WASHINGTON, DC-Responding to the US Supreme Court’s June 2005 ruling in Kelo v. City of New London–which confirmed local, state and federal governments’ rights to seize private property for economic development purposes to benefit the common good–the US House of Representatives has passed legislation designed to prevent federal exploitation of the eminent domain instrument. The Private Property Protection Act of 2005 passed at a vote of 376 to 38. It essentially disallows the condemnation of private property to make way for private development projects or for developments designed for the sole purpose of increasing the tax base.
The legislation, HR 4128, puts the heaviest restraints on the federal government, completely restricting it from exercising eminent domain for economic development purposes. For the most part, however, eminent domain guidelines are determined by the state, and HR 4128 addresses these regulations in the bill text: “In general, no state or political subdivision of a state shall exercise its power of eminent domain, or allow the exercise of such power by any person or entity to which such power has been delegated, over property to be used for economic development or over property that is subsequently used for economic development, if that state or political subdivision receives federal economic development funds during any fiscal year in which it does so.” The bill stipulates that any such violation will result in a determination of the offending state or local entity’s ineligibility for federal economic development funding for two fiscal years. The Senate introduced a companion bill, the Private Property Protection Act of 2005, or S.1704, in September; it has been referred to the Senate Committee on the Judiciary.
“The legislation strikes the perfect balance,” says Institute for Justice senior attorney Dana Berliner, who represented the homeowners vying to retain ownership of their property in the Kelo Supreme Court case. “It serves to reassure every American that federal dollars–their own money–won’t be used to kick them off their land, while allowing state and local governments to use federal dollars for actual public uses, like roads and military bases.”
“The Supreme Court didn’t say anything that was new; the Berman decision 40 years ago held that condemnation powers could be used to eliminate blight in the form of deteriorated housing,” attorney Ted Zangari of law firm Sills Cummis Epstein & Gross PC in Newark, tells GlobeSt.com. In Kelo, the Supreme Court went just a step sideways to also permit eminent domain to eradicate another form of blight–a deteriorated tax base and employment base.”

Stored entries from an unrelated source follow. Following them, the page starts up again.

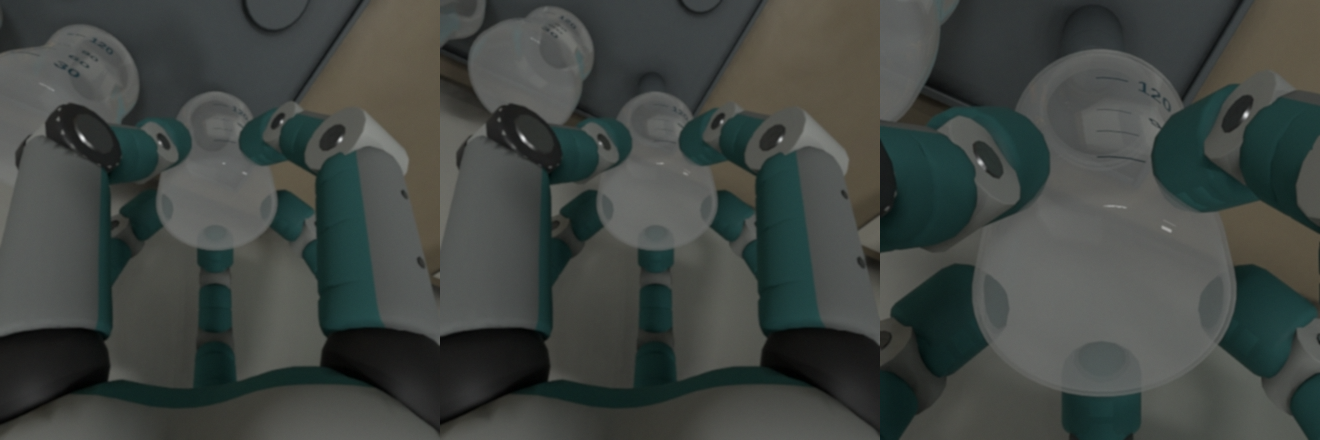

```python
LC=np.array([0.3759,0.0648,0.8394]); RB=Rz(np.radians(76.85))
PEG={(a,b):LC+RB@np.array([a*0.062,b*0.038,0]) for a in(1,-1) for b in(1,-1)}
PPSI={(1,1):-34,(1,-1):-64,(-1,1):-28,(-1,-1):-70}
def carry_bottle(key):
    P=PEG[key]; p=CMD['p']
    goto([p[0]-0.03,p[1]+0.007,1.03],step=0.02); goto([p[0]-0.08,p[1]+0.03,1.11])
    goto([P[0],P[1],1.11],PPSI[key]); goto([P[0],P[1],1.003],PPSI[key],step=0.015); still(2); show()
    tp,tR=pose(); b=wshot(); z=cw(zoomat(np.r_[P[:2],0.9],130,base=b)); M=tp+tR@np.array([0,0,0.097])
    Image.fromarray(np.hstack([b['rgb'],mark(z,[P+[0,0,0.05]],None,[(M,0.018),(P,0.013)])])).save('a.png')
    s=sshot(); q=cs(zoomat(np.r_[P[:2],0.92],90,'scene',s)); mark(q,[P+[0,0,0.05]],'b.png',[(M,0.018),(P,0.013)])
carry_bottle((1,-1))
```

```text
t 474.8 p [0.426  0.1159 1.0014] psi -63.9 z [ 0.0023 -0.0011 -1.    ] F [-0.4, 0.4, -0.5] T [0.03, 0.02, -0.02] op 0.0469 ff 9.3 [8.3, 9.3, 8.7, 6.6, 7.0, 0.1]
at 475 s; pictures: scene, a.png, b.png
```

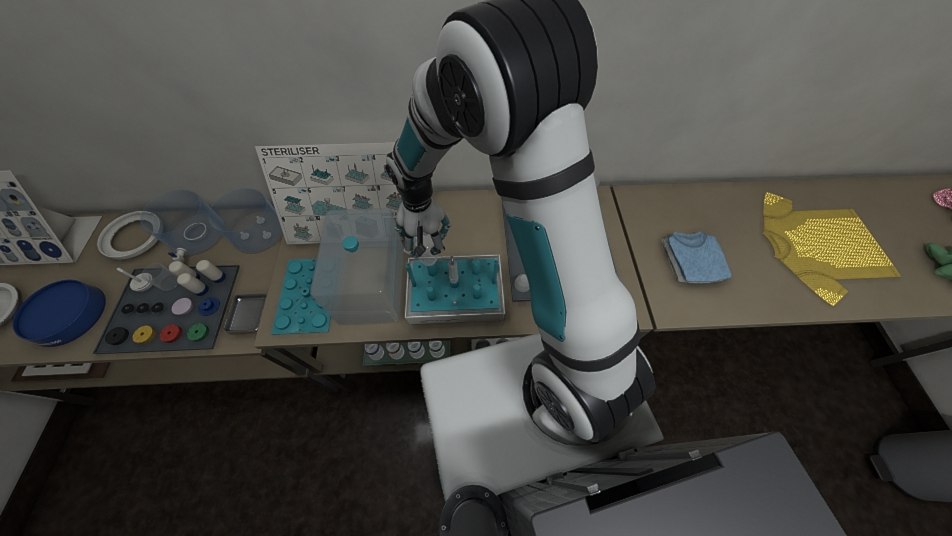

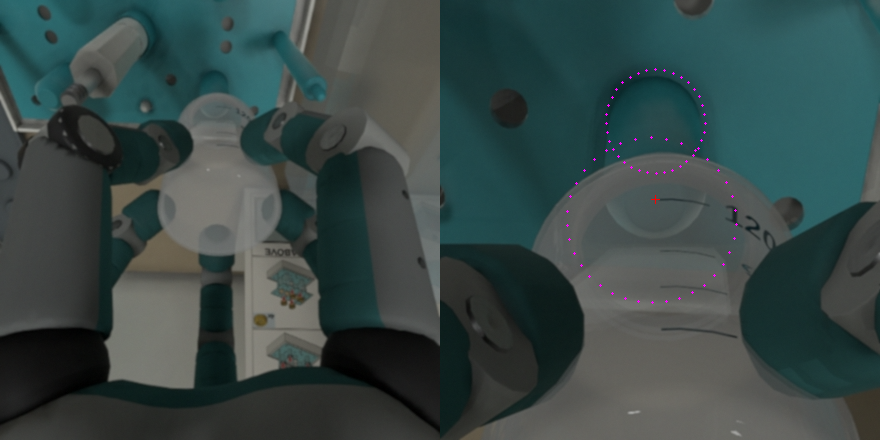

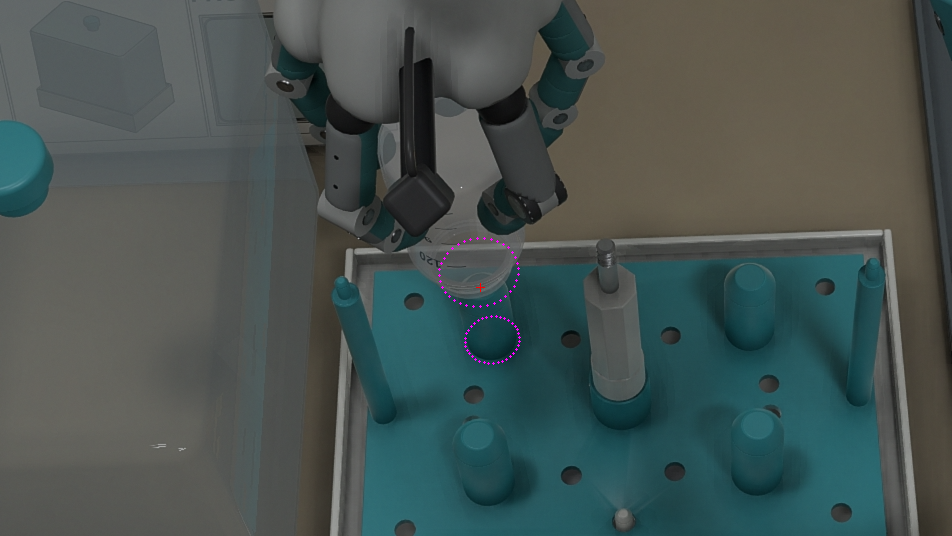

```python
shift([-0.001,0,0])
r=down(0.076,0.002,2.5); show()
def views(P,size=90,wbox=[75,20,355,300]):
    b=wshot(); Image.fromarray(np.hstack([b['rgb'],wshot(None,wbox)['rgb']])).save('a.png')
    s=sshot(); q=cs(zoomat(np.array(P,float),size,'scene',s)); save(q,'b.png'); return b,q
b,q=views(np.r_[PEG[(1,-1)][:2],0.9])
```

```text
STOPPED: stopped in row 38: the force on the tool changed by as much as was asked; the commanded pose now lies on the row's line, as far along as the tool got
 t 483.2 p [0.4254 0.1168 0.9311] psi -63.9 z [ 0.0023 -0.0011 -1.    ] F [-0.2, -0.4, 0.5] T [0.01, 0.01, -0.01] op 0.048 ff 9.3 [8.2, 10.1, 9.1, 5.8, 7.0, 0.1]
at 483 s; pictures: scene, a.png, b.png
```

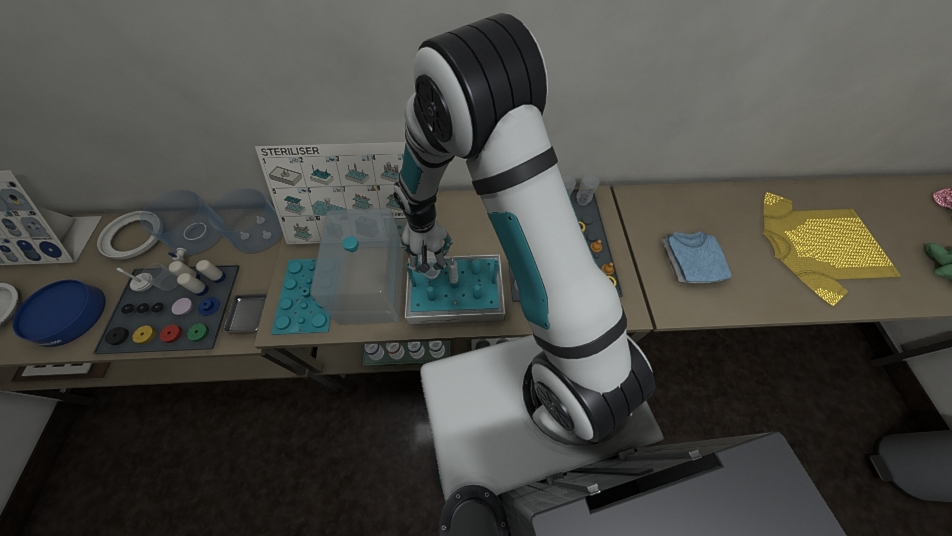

Zangari says there have been few abuses of eminent domain by agencies of government at all levels over the last four decades. “So is quite unfortunate–for unemployed workers, people in search of affordable housing, and kids in cash-poor school districts–that legislators have chosen the quick-sound bite politics of a complete prohibition on such power instead of advocating a series of measures to reduce or eliminate the occasional abuses,” he says, acknowledging that a certain amount of tweaking of the land condemnation tool is in order. “Mend it don’t end it,” he says. “If you don’t allow redevelopment of existing blighted properties, where are we going to put new housing, office buildings and manufacturing plants? With more and more greenfields being placed off limits to development, where is the economic development going to occur if not on existing properties– which, unlike the greenfields, are owned by multiple property owners, one of whom may be a hold-out standing in the way of a project that would pay huge dividends for the greater community?”